Что сочиняет режиссер? Воспользуемся не раз упомянутой формулой Станиславского «если бы». В театре, который мы на­зы­ваем драматическим и который в интересующем нас сейчас отноше­нии наиболее показателен, режиссер сочиняет и с по­мощью твор­ческих со-трудников показывает, что было бы, если бы такие люди, как эти актеры, оказались в положении, в ситуации, в ро­лях таких людей, как эти персонажи (которые, напомним, в на­чале демонстративно не желали играть роли), и все, разумеется, в этом, сочиненном им пространстве и изобретенном им вре­мени. И под надзором этой, а не какой-то иной публики. Здесь нельзя не сочинять, кто-то должен такое сочинить. Потому что, во-первых, в пьесе этого смысла нет или, по крайней мере, вполне может не быть, и во-вторых, такого смысла уже нет в ак­тере. У Софокла персонажи-ге­рои буквально состояли из роли. Направление воли, о кото­ром говорил Аристотель, объясняя, что такое характер в тра­гедии, - и есть чистая роль. Трагическое направление воли - трагическая роль, комическое - комическая. Актер отдавался этой роли без всякого драматизма, и сама роль внутри себя драматизма не содержала, смысл организовывался как отноше­ния между ролью-маской и ее судьбой. У Шекспира персонаж - тот, кто играет роли, а актер - тот, кто играет роли иг­рающих роли. Смысл организуется как отношения между людьми, так или иначе играющими роли.

В режиссерском театре эпохи его открытия актеры, как повелось с Возрождения, - это люди, творчески активно играющие роли. Но играть роли обязаны только они. И они играют роли людей, в которых если и есть ролевое на­чало, не оно делает их самими собой. Не исключено, что мечты о полном перевоплощении были неосознанным откликом театра на неиграющих (а «живущих») персонажей.

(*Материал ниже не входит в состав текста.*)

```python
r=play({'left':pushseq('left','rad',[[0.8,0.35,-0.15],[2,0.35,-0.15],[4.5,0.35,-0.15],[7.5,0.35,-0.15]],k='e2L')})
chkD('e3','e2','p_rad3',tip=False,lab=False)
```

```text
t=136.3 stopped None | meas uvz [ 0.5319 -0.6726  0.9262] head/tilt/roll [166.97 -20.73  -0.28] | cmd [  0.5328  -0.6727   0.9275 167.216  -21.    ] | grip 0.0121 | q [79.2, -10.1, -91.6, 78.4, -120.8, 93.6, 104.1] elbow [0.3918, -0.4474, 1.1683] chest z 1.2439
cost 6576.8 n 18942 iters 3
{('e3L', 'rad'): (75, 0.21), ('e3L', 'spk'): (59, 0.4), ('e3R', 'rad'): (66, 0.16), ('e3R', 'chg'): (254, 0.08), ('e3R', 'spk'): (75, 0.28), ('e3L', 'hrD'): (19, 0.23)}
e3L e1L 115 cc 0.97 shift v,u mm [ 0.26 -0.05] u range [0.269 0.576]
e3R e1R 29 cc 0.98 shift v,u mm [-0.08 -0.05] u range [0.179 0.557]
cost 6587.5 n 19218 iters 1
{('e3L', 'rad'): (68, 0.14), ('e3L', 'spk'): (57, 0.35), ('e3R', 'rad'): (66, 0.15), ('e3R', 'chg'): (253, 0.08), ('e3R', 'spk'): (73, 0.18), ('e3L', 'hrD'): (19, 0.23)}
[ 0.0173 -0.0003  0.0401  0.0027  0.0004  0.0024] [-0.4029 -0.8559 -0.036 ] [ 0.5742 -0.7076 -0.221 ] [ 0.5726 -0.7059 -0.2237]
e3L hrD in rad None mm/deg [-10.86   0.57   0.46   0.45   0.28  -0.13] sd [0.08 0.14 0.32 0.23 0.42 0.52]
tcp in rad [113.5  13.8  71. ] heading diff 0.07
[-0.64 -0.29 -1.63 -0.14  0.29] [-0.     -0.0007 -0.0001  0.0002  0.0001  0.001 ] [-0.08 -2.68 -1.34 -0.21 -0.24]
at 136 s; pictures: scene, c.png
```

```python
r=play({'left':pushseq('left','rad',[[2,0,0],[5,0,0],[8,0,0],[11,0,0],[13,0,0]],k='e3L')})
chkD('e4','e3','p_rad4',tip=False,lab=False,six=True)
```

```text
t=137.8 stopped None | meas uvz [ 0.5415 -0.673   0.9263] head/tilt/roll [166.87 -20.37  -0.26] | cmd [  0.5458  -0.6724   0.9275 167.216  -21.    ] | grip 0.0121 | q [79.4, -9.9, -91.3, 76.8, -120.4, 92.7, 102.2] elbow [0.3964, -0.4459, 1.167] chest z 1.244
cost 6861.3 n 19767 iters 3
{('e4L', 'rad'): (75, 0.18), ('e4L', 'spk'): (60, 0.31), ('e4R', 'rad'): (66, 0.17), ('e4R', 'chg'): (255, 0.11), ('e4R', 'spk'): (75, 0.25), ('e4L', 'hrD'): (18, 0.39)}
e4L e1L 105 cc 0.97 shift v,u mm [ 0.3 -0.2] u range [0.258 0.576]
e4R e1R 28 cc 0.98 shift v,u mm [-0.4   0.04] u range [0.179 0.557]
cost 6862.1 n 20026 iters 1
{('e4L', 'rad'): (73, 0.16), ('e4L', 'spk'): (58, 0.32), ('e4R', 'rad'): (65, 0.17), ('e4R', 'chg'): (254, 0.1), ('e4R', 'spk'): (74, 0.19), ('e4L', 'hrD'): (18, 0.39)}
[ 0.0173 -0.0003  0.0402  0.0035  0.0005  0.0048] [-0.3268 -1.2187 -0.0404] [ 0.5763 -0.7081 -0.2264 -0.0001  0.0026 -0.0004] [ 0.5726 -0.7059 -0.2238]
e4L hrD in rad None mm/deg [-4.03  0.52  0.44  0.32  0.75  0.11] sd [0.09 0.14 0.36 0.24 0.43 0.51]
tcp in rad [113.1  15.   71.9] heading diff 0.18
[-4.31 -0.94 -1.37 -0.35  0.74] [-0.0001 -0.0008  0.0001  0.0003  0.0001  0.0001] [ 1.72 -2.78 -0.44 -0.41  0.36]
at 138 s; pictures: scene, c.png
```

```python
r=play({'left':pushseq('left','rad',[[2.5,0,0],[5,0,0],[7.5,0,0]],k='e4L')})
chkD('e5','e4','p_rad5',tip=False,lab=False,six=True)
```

Ко всему еще и «характер» в пьесе Чехова или Метерлинка основательно выветрен, он не сумма и не система свойств, как было еще в Х1Х веке. О Норе у Ибсена и о Катерине у Островского есть что сказать как о характерах в социально-психо­логическом смысле. О Маше из «Трех сестер» такого почти ничего не скажешь. Маша свистит и при живом муже влюбляется в постороннего мужчину. Вряд ли это «ха­рактер» в понимании ХV1 - Х1Х столетий. Измена мужу ярко характеризует героиню «Грозы» и одновременно сильно дви­жет действие. Предосудительное по отношению к институту брака поведение героини Чехова всего лишь один из мотивов, при этом не самых существуенных моти­вов действия (показательно, насколько свободно режиссеры конца ХХ века решали, знает ли об этом романе ее муж Федор Ильич Кулы­гин. Подробность важная, но не из решающих). Не с мужем и не с Вершининым, и не с темным царством Наташи ей не удается жить. А самое главное, может быть, в том, что в характере Маши нет об­разца для изображения Маши, как нет такого образца в про­фессиональной ипостаси актера. Они живут в разных, не пе­ре­секающихся мирах; чтобы им собраться вместе, нужны особого типа творческие усилия, нужно специально изобретенное со­держа­ние.